- Dixie Brown, c. 1930
- Born: Anthony George Charles 27 June 1900 Castries, Saint Lucia
- Died: 20 April 1957 (aged 56) Bristol, England, UK
- Occupation: Boxer

= Dixie Brown =

Boxer from Saint Lucia (1900–1957)

Anthony George Charles (born 27 June 1900 in Castries, Saint Lucia; died 20 April 1957) was a boxer, commonly known as Dixie Brown.

He worked on the construction of the Panama Canal and emigrated to Cardiff, Wales in 1919. In the West Country of England, he survived by working as a bare-knuckle boxer in fairground booths. He moved with his wife, Lily Sellick, to Bristol in 1923, and registered as a professional boxer, fighting 85 bouts in the 1920s and 1930s, as welterweight and middleweight. He trained at the White Horse in Milk Street. He could not contest any British championships owing to the colour bar then in operation. He had two wins, both over one-time champion Billy Green, five losses and two draws in his professional career.

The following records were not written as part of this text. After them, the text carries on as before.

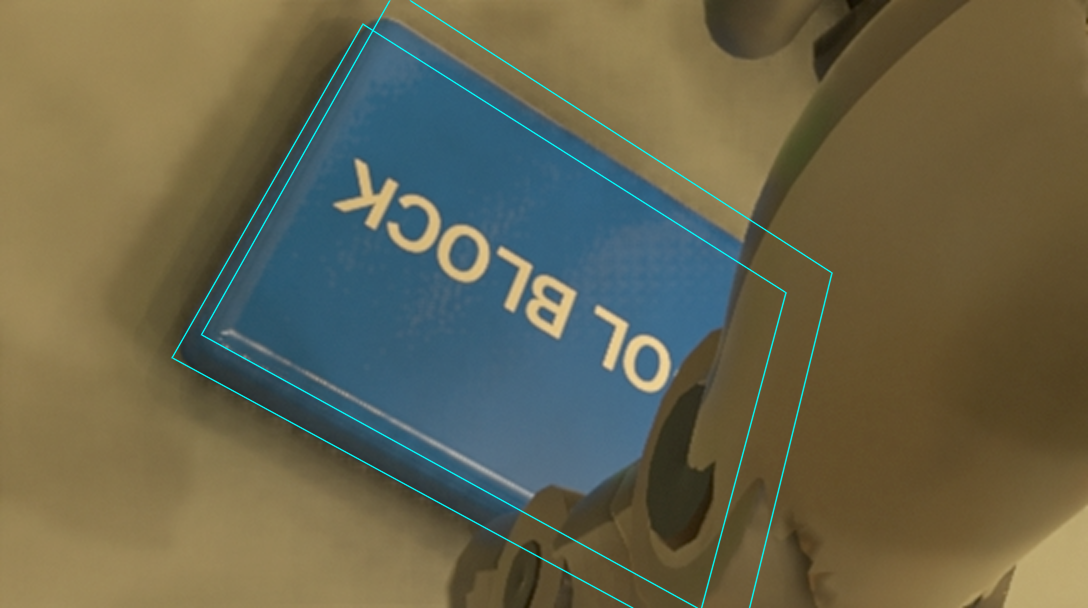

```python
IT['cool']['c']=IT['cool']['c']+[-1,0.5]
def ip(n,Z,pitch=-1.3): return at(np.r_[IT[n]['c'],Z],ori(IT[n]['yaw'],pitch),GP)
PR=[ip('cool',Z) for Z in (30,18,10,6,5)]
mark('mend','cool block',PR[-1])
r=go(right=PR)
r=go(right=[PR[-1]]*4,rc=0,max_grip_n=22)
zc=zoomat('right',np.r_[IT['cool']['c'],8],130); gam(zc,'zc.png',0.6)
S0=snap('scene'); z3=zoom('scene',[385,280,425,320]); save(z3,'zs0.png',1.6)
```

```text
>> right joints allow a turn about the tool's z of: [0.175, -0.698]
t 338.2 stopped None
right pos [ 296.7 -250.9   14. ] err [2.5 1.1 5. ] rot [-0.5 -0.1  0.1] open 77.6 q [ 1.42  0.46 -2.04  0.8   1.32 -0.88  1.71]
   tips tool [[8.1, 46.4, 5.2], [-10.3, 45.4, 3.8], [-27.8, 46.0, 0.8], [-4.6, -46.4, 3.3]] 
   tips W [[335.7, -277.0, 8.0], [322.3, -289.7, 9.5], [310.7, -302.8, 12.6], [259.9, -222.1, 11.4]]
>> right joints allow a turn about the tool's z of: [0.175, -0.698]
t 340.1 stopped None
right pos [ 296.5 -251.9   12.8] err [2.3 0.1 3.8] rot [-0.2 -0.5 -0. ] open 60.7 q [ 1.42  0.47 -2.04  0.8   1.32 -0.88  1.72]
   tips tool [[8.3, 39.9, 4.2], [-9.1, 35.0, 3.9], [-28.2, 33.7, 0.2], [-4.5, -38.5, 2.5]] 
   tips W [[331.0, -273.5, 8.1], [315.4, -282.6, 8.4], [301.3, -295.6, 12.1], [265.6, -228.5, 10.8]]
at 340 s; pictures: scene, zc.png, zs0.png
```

Brown started family life in the "tough neighbourhood" of Philadelphia Street, St Jude's. He was blinded in a fight in the 1930s and then moved with his family to Knowle West, Bristol after the Blitz. A collection was made to send him to the Catholic shrine of Lourdes in France, in search of a cure. He was visited by many African American soldiers during the Second World War, as they respected him as "a well known and a much admired character".

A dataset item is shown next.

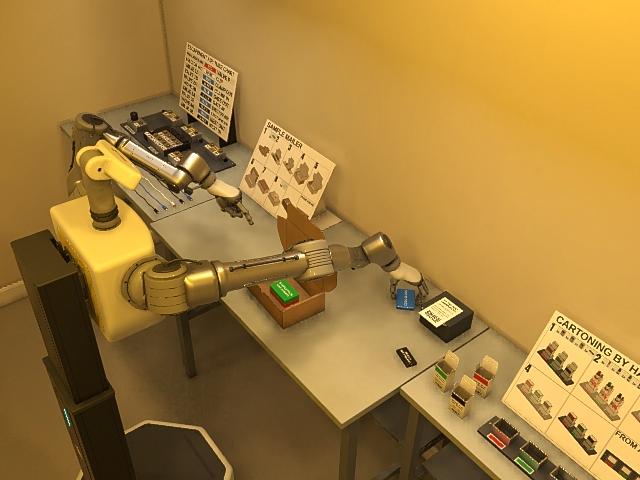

Brown had nine children and thirty grandchildren. One of his grandsons used to take him to his local public house, the Venture Inn, where he had his own special chair. He was popular and well respected throughout Bristol. Brown died in 1957 and is buried in Holy Souls Catholic Cemetery next door to Arnos Vale Cemetery in Bristol. Bristol historian Madge Dresser described him as "a family man who founded a virtual dynasty of Bristolians of mixed heritage, all of whom remember him with fondness."